En adoptant en commission le texte définitif du projet de loi anti-terroriste, les députés ont peut être bien ouvert la boîte de Pandore. Dans les tuyaux depuis plusieurs mois, le projet de loi 2110 renforçant les dispositions relatives à la lutte contre le terrorisme présenté par le ministre de l'Intérieur Bernard Cazeneuve - et qui doit être présenté devant les députés mi-septembre - prévoit en effet une disposition qui n'a pas manqué d'hérisser certains poils. Dont ceux de Christian Paul et de Christiane Féral-Schuhl, co-présidents de la Commission Numérique de l'Assemblée Nationale mise en place en février dernier.

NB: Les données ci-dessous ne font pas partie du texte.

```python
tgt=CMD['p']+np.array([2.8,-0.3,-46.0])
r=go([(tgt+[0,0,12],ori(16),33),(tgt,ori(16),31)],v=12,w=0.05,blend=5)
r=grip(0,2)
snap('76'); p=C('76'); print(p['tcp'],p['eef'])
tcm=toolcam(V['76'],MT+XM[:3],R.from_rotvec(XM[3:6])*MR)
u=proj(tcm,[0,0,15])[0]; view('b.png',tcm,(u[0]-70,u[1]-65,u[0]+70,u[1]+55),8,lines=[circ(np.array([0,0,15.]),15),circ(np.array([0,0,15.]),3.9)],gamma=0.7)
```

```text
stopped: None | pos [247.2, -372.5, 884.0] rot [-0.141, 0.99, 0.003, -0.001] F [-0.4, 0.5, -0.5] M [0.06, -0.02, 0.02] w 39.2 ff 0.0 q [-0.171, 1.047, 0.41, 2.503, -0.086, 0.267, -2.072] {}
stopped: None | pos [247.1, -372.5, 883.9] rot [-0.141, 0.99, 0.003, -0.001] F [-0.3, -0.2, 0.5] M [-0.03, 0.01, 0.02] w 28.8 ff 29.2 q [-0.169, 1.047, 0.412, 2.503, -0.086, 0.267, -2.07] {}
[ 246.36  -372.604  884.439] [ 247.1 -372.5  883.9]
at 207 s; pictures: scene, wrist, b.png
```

En ligne de mire : L'amendement CL46 sur l'article 9 présenté par le rapporteur Sébastien Pietrasanta, qui autorise l'autorité administrative, en l'absence de retrait dans un délai de 24h par l'éditeur d'un site web diffusant du contenu faisant l'apologie d'actes terroristes, à faire procéder au blocage dudit site directement par les Fournisseurs d'Accès Internet. Mais également, en l'absence d'informations permettant d'identifier l'éditeur ou l'hébergeur du site concerné, d'ordonner aux FAI de bloquer le site sans qu'aucune demande préalable de retrait ait été effectuée. Des dispositions qui n'ont pas manqué de faire réagir la Commission Numérique.

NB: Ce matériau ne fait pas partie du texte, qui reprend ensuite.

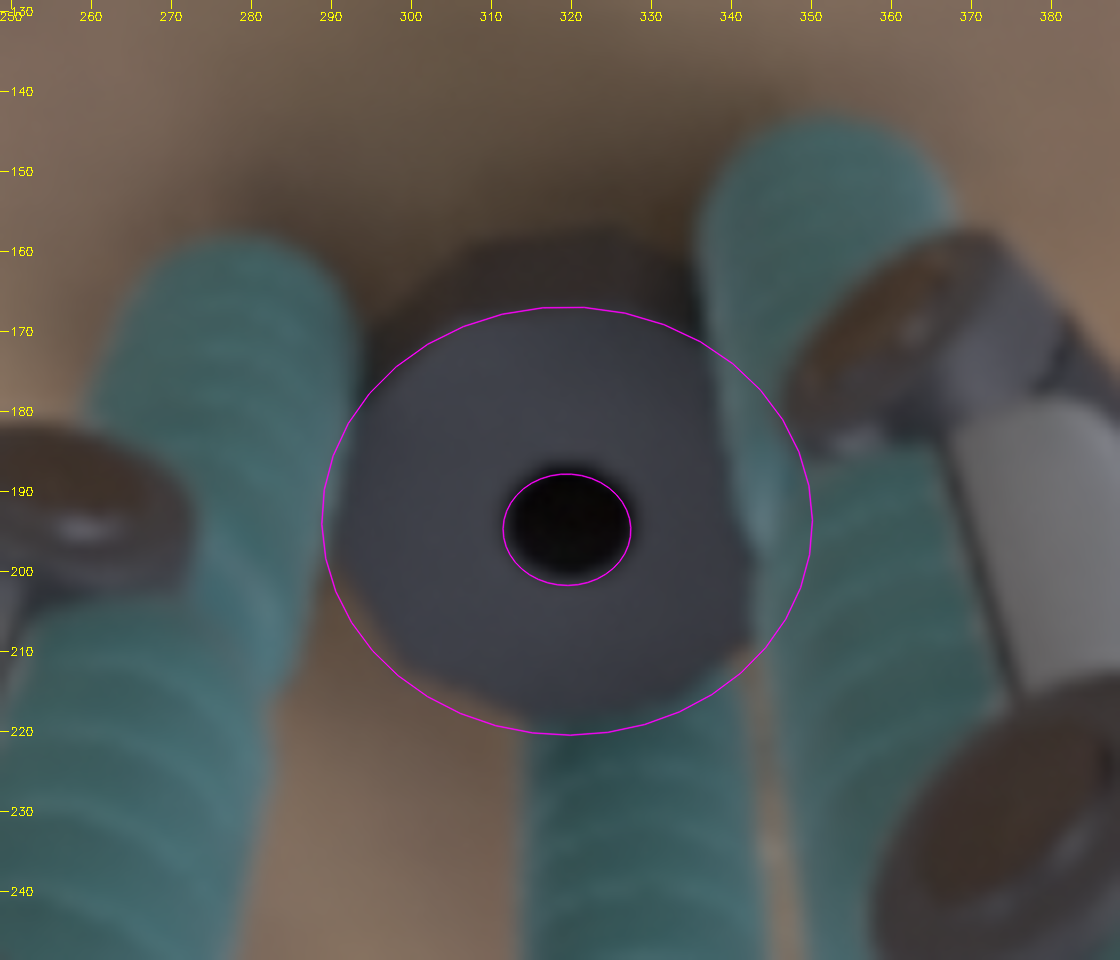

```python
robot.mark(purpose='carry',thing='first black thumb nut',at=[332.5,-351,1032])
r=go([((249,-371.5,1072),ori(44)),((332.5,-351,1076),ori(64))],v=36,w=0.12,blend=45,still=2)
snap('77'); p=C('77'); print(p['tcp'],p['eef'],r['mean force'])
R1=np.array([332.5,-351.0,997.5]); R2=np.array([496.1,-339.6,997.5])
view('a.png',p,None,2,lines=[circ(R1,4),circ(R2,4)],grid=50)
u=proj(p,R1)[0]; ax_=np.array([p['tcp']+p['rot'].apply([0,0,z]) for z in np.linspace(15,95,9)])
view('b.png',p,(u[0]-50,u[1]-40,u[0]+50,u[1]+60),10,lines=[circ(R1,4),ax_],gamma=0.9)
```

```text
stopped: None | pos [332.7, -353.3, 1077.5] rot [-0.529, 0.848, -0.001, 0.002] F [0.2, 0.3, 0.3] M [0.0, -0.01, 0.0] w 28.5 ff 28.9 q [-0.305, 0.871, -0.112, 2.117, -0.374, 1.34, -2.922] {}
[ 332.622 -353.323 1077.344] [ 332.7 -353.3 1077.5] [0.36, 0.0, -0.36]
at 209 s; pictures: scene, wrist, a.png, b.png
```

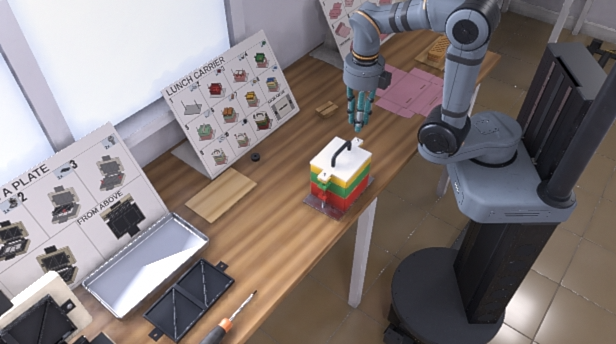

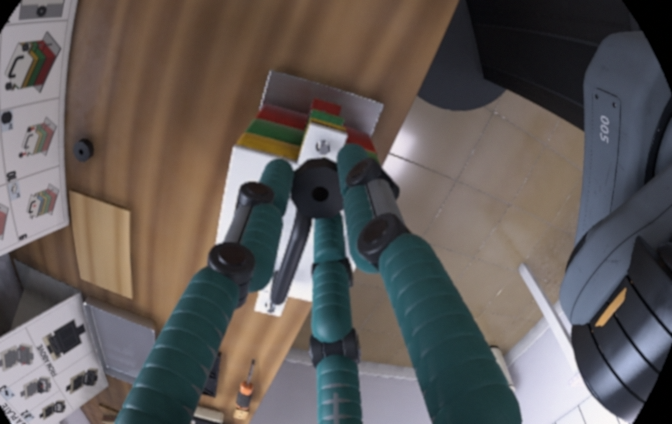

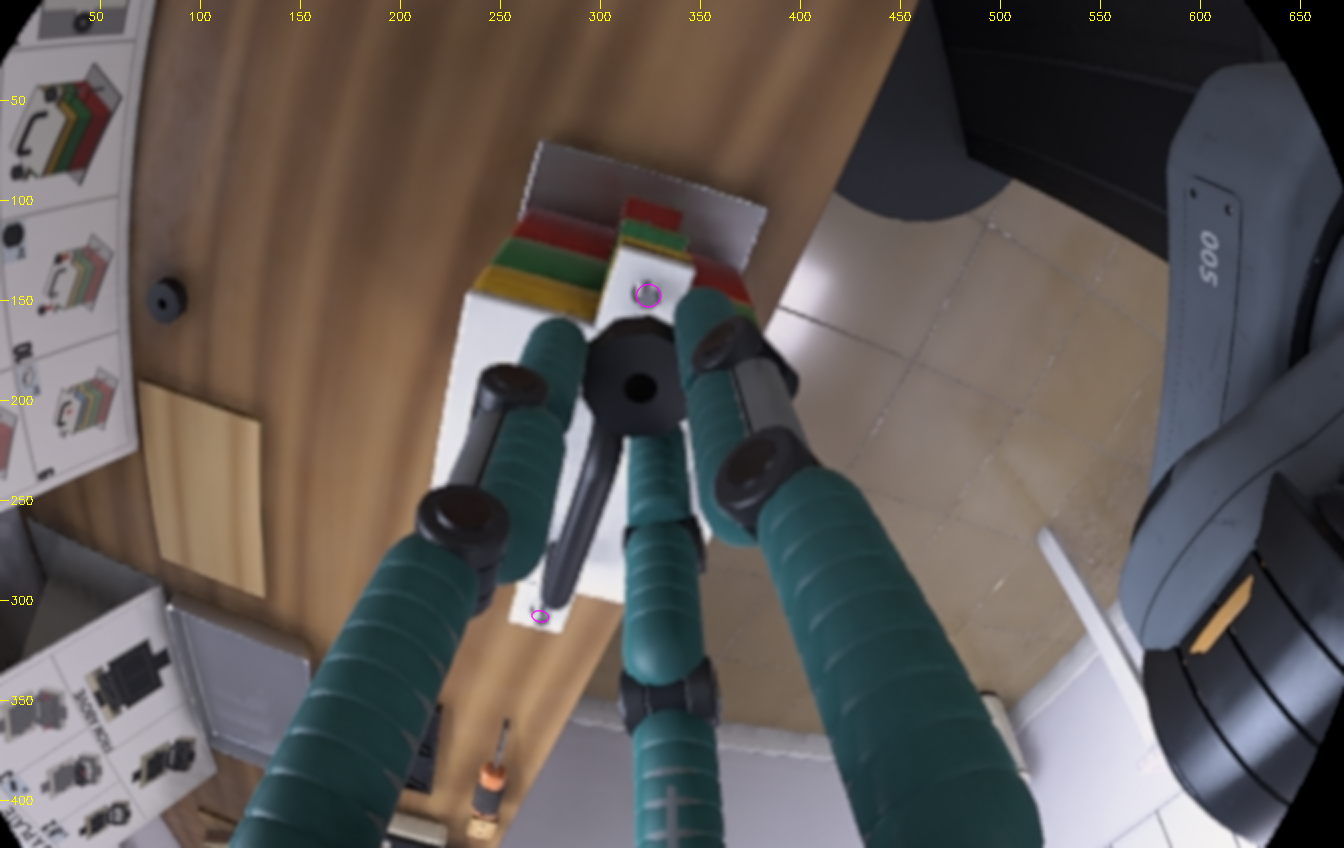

« La Commission partage pleinement l'objectif du Gouvernement de lutter contre les contenus visés par le projet de loi mais s'inquiète néanmoins du fait que la notion d'apologie du terrorisme puisse être interprétée de façon extensive si sa réalité n'est pas soumise à l'appréciation préalable du juge judiciaire », a d'abord indiqué la Commission Numérique dans une recommandation communiquée mardi. « De manière générale, la Commission souhaite rappeler que le préalable d'une décision judiciaire apparaît comme un principe essentiel, de nature à respecter l'ensemble des intérêts en présence, lorsqu'est envisagé le blocage de l'accès à des contenus illicites sur des réseaux numériques. Non seulement ce préalable constitue une garantie forte de la liberté d'expression et de communication, mais il vise aussi à préserver la neutralité des réseaux. »

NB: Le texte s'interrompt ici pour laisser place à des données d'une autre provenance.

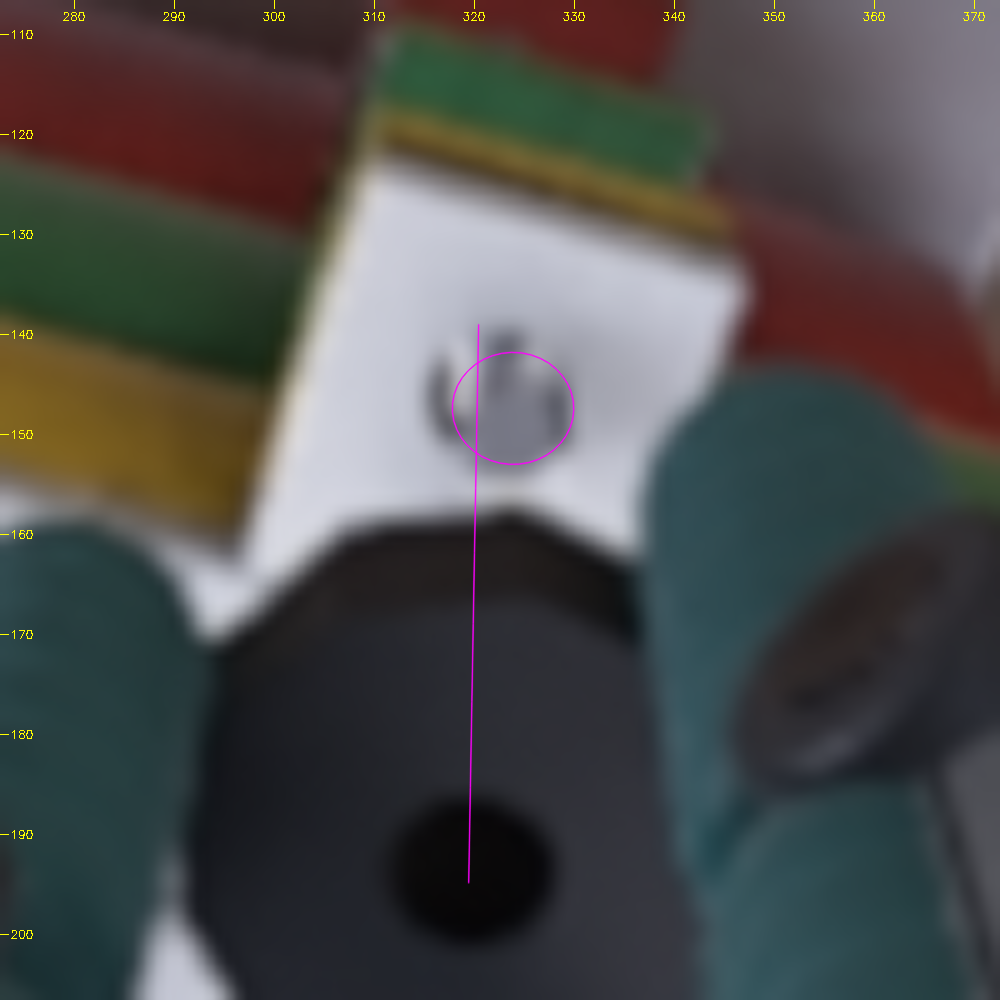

Procédure de retrait des contenus Vs blocage des sites 

Et la Commission Numérique d'enfoncer le clou : « La Commission rappelle qu'en l'état actuel des technologies, un même serveur pouvant héberger plusieurs contenus, les solutions de blocage sont susceptibles d'entraîner du sur-blocage, c'est-à-dire le blocage de contenus légaux autres que ceux visés, ce qui constitue une atteinte à la liberté d'expression et de communication de tiers [...] Il existe des techniques permettant de contourner chaque type de blocage de manière relativement simple comme l'utilisation de sites miroir, l'utilisation d'un proxy, le chiffrement ou le recours à un réseau privé virtuel. »

Compte tenu de ces éléments, la Commission Numérique estime que le retrait du contenu illicite auprès des hébergeurs, lorsque ces derniers sont coopératifs, doit être privilégié par rapport au blocage, mais qu'en présence d'hébergeurs non coopératifs, il est alors recommandé d'utiliser du blocage à titre subsidiaire et sur décision judiciaire.